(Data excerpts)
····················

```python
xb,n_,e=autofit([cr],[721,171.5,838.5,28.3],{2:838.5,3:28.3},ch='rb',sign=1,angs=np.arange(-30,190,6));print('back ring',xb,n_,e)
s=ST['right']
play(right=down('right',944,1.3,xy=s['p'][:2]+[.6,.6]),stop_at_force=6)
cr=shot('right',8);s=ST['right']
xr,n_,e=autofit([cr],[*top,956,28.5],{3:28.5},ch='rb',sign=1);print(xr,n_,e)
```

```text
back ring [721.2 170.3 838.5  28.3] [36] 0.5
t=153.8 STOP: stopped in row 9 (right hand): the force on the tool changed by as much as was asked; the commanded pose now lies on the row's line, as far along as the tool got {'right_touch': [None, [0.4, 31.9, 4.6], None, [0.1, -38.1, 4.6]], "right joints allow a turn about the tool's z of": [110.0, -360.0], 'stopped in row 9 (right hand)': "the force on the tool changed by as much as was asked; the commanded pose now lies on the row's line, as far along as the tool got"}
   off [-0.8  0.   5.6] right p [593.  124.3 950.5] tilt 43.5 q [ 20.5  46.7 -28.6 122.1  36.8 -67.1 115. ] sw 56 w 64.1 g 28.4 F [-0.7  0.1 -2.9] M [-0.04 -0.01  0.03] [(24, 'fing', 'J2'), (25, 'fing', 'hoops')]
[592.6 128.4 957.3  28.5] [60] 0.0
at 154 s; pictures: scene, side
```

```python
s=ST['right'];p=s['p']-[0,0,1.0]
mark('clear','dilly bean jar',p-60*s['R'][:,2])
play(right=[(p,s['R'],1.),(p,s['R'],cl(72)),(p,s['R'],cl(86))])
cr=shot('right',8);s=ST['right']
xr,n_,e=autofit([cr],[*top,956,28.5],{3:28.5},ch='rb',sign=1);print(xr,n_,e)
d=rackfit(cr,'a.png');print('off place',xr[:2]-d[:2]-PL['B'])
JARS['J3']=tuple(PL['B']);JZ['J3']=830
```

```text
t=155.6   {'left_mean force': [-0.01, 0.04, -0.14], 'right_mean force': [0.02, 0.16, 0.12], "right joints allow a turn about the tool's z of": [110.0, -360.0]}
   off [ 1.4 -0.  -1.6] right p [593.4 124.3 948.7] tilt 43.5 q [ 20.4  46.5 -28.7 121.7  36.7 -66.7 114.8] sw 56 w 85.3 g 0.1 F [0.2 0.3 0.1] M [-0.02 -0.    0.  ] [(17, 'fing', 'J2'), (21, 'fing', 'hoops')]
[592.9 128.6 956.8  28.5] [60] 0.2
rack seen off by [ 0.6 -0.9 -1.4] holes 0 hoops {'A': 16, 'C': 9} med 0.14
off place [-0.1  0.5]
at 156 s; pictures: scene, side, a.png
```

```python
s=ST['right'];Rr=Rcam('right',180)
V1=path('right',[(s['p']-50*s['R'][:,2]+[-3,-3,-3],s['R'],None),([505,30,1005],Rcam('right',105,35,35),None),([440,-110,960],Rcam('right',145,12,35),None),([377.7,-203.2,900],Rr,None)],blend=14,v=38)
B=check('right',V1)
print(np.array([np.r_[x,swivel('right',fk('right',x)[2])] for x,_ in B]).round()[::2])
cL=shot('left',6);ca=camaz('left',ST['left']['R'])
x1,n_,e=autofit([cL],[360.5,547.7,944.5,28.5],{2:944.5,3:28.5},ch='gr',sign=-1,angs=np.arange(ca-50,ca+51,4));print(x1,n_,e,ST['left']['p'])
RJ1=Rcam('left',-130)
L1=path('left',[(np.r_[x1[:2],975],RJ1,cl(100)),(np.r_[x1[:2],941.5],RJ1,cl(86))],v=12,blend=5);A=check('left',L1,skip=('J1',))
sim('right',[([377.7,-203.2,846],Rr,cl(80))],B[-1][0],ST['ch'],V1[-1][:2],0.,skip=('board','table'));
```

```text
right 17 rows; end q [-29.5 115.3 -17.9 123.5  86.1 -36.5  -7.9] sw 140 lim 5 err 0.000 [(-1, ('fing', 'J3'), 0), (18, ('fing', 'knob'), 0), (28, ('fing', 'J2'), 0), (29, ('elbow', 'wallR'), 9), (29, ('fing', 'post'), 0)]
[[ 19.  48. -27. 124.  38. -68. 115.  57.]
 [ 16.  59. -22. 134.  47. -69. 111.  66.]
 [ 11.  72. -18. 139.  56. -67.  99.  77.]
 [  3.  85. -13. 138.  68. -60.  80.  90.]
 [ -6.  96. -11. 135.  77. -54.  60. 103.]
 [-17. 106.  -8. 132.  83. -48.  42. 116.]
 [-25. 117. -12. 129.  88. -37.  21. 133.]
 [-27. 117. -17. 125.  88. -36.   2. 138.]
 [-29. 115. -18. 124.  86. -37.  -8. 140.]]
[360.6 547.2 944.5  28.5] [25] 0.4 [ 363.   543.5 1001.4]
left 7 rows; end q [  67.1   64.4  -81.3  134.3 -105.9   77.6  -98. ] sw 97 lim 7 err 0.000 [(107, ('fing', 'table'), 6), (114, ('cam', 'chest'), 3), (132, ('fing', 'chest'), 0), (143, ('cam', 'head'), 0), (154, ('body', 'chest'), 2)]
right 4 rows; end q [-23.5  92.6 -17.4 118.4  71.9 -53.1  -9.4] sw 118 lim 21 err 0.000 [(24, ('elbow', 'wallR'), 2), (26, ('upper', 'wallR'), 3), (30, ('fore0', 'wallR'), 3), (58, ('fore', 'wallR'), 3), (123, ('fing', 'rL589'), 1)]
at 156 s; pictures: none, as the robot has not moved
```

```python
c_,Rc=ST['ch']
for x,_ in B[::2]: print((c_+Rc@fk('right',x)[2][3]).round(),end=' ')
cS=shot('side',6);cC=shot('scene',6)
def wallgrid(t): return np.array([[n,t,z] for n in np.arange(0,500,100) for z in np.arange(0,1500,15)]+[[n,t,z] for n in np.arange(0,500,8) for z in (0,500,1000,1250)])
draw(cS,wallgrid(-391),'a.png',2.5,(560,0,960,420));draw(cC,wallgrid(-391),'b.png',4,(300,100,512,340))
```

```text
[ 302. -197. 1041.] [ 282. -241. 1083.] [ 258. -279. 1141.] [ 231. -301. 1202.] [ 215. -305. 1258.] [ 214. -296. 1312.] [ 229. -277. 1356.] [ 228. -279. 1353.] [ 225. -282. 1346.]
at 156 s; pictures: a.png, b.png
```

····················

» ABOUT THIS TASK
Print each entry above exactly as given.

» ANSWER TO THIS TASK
```python
xb,n_,e=autofit([cr],[721,171.5,838.5,28.3],{2:838.5,3:28.3},ch='rb',sign=1,angs=np.arange(-30,190,6));print('back ring',xb,n_,e)
s=ST['right']
play(right=down('right',944,1.3,xy=s['p'][:2]+[.6,.6]),stop_at_force=6)
cr=shot('right',8);s=ST['right']
xr,n_,e=autofit([cr],[*top,956,28.5],{3:28.5},ch='rb',sign=1);print(xr,n_,e)
```

```text
back ring [721.2 170.3 838.5  28.3] [36] 0.5
t=153.8 STOP: stopped in row 9 (right hand): the force on the tool changed by as much as was asked; the commanded pose now lies on the row's line, as far along as the tool got {'right_touch': [None, [0.4, 31.9, 4.6], None, [0.1, -38.1, 4.6]], "right joints allow a turn about the tool's z of": [110.0, -360.0], 'stopped in row 9 (right hand)': "the force on the tool changed by as much as was asked; the commanded pose now lies on the row's line, as far along as the tool got"}
   off [-0.8  0.   5.6] right p [593.  124.3 950.5] tilt 43.5 q [ 20.5  46.7 -28.6 122.1  36.8 -67.1 115. ] sw 56 w 64.1 g 28.4 F [-0.7  0.1 -2.9] M [-0.04 -0.01  0.03] [(24, 'fing', 'J2'), (25, 'fing', 'hoops')]
[592.6 128.4 957.3  28.5] [60] 0.0
at 154 s; pictures: scene, side
```

```python
s=ST['right'];p=s['p']-[0,0,1.0]
mark('clear','dilly bean jar',p-60*s['R'][:,2])
play(right=[(p,s['R'],1.),(p,s['R'],cl(72)),(p,s['R'],cl(86))])
cr=shot('right',8);s=ST['right']
xr,n_,e=autofit([cr],[*top,956,28.5],{3:28.5},ch='rb',sign=1);print(xr,n_,e)
d=rackfit(cr,'a.png');print('off place',xr[:2]-d[:2]-PL['B'])
JARS['J3']=tuple(PL['B']);JZ['J3']=830
```

```text
t=155.6   {'left_mean force': [-0.01, 0.04, -0.14], 'right_mean force': [0.02, 0.16, 0.12], "right joints allow a turn about the tool's z of": [110.0, -360.0]}
   off [ 1.4 -0.  -1.6] right p [593.4 124.3 948.7] tilt 43.5 q [ 20.4  46.5 -28.7 121.7  36.7 -66.7 114.8] sw 56 w 85.3 g 0.1 F [0.2 0.3 0.1] M [-0.02 -0.    0.  ] [(17, 'fing', 'J2'), (21, 'fing', 'hoops')]
[592.9 128.6 956.8  28.5] [60] 0.2
rack seen off by [ 0.6 -0.9 -1.4] holes 0 hoops {'A': 16, 'C': 9} med 0.14
off place [-0.1  0.5]
at 156 s; pictures: scene, side, a.png
```

```python
s=ST['right'];Rr=Rcam('right',180)
V1=path('right',[(s['p']-50*s['R'][:,2]+[-3,-3,-3],s['R'],None),([505,30,1005],Rcam('right',105,35,35),None),([440,-110,960],Rcam('right',145,12,35),None),([377.7,-203.2,900],Rr,None)],blend=14,v=38)
B=check('right',V1)
print(np.array([np.r_[x,swivel('right',fk('right',x)[2])] for x,_ in B]).round()[::2])
cL=shot('left',6);ca=camaz('left',ST['left']['R'])
x1,n_,e=autofit([cL],[360.5,547.7,944.5,28.5],{2:944.5,3:28.5},ch='gr',sign=-1,angs=np.arange(ca-50,ca+51,4));print(x1,n_,e,ST['left']['p'])
RJ1=Rcam('left',-130)
L1=path('left',[(np.r_[x1[:2],975],RJ1,cl(100)),(np.r_[x1[:2],941.5],RJ1,cl(86))],v=12,blend=5);A=check('left',L1,skip=('J1',))
sim('right',[([377.7,-203.2,846],Rr,cl(80))],B[-1][0],ST['ch'],V1[-1][:2],0.,skip=('board','table'));
```

```text
right 17 rows; end q [-29.5 115.3 -17.9 123.5  86.1 -36.5  -7.9] sw 140 lim 5 err 0.000 [(-1, ('fing', 'J3'), 0), (18, ('fing', 'knob'), 0), (28, ('fing', 'J2'), 0), (29, ('elbow', 'wallR'), 9), (29, ('fing', 'post'), 0)]
[[ 19.  48. -27. 124.  38. -68. 115.  57.]
 [ 16.  59. -22. 134.  47. -69. 111.  66.]
 [ 11.  72. -18. 139.  56. -67.  99.  77.]
 [  3.  85. -13. 138.  68. -60.  80.  90.]
 [ -6.  96. -11. 135.  77. -54.  60. 103.]
 [-17. 106.  -8. 132.  83. -48.  42. 116.]
 [-25. 117. -12. 129.  88. -37.  21. 133.]
 [-27. 117. -17. 125.  88. -36.   2. 138.]
 [-29. 115. -18. 124.  86. -37.  -8. 140.]]
[360.6 547.2 944.5  28.5] [25] 0.4 [ 363.   543.5 1001.4]
left 7 rows; end q [  67.1   64.4  -81.3  134.3 -105.9   77.6  -98. ] sw 97 lim 7 err 0.000 [(107, ('fing', 'table'), 6), (114, ('cam', 'chest'), 3), (132, ('fing', 'chest'), 0), (143, ('cam', 'head'), 0), (154, ('body', 'chest'), 2)]
right 4 rows; end q [-23.5  92.6 -17.4 118.4  71.9 -53.1  -9.4] sw 118 lim 21 err 0.000 [(24, ('elbow', 'wallR'), 2), (26, ('upper', 'wallR'), 3), (30, ('fore0', 'wallR'), 3), (58, ('fore', 'wallR'), 3), (123, ('fing', 'rL589'), 1)]
at 156 s; pictures: none, as the robot has not moved
```

```python
c_,Rc=ST['ch']
for x,_ in B[::2]: print((c_+Rc@fk('right',x)[2][3]).round(),end=' ')
cS=shot('side',6);cC=shot('scene',6)
def wallgrid(t): return np.array([[n,t,z] for n in np.arange(0,500,100) for z in np.arange(0,1500,15)]+[[n,t,z] for n in np.arange(0,500,8) for z in (0,500,1000,1250)])
draw(cS,wallgrid(-391),'a.png',2.5,(560,0,960,420));draw(cC,wallgrid(-391),'b.png',4,(300,100,512,340))
```

```text
[ 302. -197. 1041.] [ 282. -241. 1083.] [ 258. -279. 1141.] [ 231. -301. 1202.] [ 215. -305. 1258.] [ 214. -296. 1312.] [ 229. -277. 1356.] [ 228. -279. 1353.] [ 225. -282. 1346.]
at 156 s; pictures: a.png, b.png
```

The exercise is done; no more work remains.